Егоров притянул к себе Кислицына, прошептал:

— Ты, Сережа, будь рядом со мной. Прикрывать отход станем, спасать надо ребят. А доведется умирать, так уж вместе. Смотри... Эх, маху я дал. Прав ты оказался. Прости, друг.

Машины остановились в двухстах метрах от вагончика. Яркий свет фар ощупывал его облупленные стены, падал на брустверы окопов. Из машин повыпрыгивали немцы, развернулись в густую цепь. На фоне не успевшей потухнуть мутновато-желтой полоски зари ярко вырисовывались чуть подавшиеся вперед фигуры врагов с приставленными к животам автоматами. Раздался резкий требовательный голос:

— Рус парашютист, сдавайся!

Егоров подождал еще немного, припал к пулемету, взял цель и ударил очередью. Густой настильный огонь не давал фашистам оторваться от земли. Но, подгоняемые офицером, они вскакивали, беспорядочно стреляя, бежали на окопы, не выдерживали, падали и отползали, оставляя за собой черные кочки убитых. Поняв, что так, в лоб, обороняющихся им не взять, они отошли и залегли.

Несколько минут стояла тишина, нарушаемая гортанными выкриками и редкими автоматными очередями. Момент был удобный, и Егоров, не раздумывая, приказал:

— Уходите! Все! Я останусь, прикрою огнем. Командование передаю сержанту Кислицыну.

— Я не пойду! — прохрипел над ухом Кислицын. — Без тебя не пойду.

— Молчать! Выполняй приказ!

— Я...

— Молчать!

— Эх ты, а еще друг...

Со стороны станции, скрежеща траками, приближался тяжелый танк. Егоров понял, почему залегли и притихли враги: ждут танка. И вспомнил о минах.

— Черт подери, у нас же есть мины, противотанковые мины! — закричал он неизвестно кому. — Мины...

Он кинулся к ящику, взял две мины, выполз из окопа, установил мины в пяти метрах от него. Вернувшись, приготовил гранаты и лег за пулемет. Теперь он был совершенно спокоен: ребята за это время успели уйти уже далеко, их надежно укроет темнота.

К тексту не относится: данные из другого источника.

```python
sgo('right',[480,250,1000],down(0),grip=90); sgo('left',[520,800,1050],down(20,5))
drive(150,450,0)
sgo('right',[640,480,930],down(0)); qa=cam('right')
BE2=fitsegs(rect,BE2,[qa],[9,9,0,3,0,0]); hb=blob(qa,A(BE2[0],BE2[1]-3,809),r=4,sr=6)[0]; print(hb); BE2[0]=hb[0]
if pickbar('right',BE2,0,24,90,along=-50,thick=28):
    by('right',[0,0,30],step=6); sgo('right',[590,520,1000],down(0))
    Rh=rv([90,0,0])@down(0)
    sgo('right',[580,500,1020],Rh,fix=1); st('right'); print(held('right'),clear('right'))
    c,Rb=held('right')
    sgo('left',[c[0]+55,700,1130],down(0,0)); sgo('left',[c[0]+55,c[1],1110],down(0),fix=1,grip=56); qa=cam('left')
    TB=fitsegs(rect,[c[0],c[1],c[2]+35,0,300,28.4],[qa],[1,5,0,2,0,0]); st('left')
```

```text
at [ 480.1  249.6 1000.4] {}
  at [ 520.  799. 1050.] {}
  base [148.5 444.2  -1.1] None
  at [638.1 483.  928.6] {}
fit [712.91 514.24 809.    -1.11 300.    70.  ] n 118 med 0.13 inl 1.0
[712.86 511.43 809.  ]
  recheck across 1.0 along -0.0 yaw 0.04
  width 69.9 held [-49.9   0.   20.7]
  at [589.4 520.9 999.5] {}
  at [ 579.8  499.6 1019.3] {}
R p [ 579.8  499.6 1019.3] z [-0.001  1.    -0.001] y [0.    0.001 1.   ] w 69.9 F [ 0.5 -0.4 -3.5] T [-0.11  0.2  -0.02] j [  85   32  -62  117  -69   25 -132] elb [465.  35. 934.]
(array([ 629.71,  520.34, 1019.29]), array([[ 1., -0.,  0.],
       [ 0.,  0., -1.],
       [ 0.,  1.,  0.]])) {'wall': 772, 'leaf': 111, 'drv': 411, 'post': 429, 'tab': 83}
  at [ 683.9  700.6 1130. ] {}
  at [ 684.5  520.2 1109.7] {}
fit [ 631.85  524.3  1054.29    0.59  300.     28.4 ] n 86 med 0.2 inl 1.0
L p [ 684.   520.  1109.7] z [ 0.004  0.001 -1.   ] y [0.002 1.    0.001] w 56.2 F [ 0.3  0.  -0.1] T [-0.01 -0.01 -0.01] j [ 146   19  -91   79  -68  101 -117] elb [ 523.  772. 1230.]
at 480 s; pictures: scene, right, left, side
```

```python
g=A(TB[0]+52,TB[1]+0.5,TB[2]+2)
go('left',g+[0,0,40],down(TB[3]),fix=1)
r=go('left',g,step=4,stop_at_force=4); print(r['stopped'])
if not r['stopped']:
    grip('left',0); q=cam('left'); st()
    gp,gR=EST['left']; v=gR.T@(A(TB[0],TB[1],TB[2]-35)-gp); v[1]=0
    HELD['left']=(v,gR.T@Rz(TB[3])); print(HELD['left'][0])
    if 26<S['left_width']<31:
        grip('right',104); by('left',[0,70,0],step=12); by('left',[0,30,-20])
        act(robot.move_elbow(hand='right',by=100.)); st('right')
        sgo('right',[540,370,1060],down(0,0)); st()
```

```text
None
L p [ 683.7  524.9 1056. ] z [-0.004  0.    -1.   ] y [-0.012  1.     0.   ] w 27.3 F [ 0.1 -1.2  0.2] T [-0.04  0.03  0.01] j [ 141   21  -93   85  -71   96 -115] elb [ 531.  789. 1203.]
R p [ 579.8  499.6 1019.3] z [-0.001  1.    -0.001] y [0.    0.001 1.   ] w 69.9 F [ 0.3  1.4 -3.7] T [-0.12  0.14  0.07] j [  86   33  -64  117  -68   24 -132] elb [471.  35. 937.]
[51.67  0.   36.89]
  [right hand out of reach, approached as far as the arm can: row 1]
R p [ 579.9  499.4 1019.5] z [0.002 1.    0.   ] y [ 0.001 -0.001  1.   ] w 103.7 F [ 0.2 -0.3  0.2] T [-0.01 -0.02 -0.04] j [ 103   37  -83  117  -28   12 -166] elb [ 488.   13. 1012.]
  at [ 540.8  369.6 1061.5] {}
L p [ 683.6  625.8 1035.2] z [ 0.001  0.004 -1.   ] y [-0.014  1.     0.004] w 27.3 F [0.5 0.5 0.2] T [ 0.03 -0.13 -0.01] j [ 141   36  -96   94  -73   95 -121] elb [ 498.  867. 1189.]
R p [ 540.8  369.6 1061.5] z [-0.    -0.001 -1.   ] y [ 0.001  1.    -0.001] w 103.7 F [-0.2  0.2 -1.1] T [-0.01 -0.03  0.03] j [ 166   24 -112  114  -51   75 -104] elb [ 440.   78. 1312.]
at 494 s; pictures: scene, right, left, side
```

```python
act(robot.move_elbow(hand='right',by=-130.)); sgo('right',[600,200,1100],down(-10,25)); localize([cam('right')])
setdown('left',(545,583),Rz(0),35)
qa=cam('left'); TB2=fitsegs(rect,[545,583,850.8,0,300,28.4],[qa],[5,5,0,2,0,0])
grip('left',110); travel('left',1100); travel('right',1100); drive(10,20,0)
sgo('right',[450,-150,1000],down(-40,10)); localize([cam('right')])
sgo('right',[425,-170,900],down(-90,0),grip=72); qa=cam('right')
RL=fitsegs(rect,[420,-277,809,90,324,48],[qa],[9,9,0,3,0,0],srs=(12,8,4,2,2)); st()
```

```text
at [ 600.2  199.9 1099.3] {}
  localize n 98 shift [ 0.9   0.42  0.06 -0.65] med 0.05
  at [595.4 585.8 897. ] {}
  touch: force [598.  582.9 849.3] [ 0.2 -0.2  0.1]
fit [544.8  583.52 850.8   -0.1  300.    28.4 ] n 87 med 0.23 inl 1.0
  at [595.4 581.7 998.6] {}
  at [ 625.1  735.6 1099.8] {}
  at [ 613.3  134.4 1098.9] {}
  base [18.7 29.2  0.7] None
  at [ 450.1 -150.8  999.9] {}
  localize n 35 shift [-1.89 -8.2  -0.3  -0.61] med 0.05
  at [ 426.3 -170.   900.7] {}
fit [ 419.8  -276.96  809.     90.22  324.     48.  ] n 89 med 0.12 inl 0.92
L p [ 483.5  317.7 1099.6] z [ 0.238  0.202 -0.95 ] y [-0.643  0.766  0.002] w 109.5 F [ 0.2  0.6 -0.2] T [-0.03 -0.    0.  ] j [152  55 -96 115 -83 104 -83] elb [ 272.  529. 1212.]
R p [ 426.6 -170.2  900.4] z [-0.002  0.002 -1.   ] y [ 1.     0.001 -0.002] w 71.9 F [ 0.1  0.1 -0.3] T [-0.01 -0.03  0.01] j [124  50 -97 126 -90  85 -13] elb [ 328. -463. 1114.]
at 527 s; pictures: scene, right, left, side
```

«Сколько же убитых? Совсем немного. Буду убит я. Погиб весельчак Бывшев. И больше никого. А сколько мы их положили там, на дороге, и тут, у вагончика? Много положили, дорого им обойдется одна моя жизнь... Что ж, я виноват в том, что не рассмотрел в мужичонке врага, мне и рассчитываться за свою близорукость. Там после возвращения все равно спросили бы, как и почему погубил группу? Так лучше честная смерть». Он даже представил себе, как бы его спросили: «Скажи, лейтенант Егоров, ты живой? Живой. А группа где? Отборная группа. Ты что, лучше всех, погубил ребят, а сам остался живой? А?» Нет, группу он спасет, а умрет один, да Вася Бывшев... И все. Алексей опять вспомнил невзрачного мужичонку, вспомнил его похожую на репу голову, рыжие жидкие усики, подумал: «Такой тщедушный, в чем душа держится, и такой гад».

Егорову было хорошо видно, как вокруг танка закопошились солдаты. Через минуту танк взревел, выхлопнул газы и, неуклюже покачиваясь и стреляя, рванулся на окопы. Прямым попаданием снаряда в щепы разнесло вагончик.

Егоров дал длинную очередь по пехоте, бегущей за танком. Приготовленные гранаты метнуть не успел: окоп качнулся, зашатался, хрустнул под гусеницами пулемет, лицо Егорову залило горячим машинным маслом, раздался взрыв, ослепительно сверкнул огонь. Лейтенанта стиснуло, придавило и накрыло тяжестью и чернотой.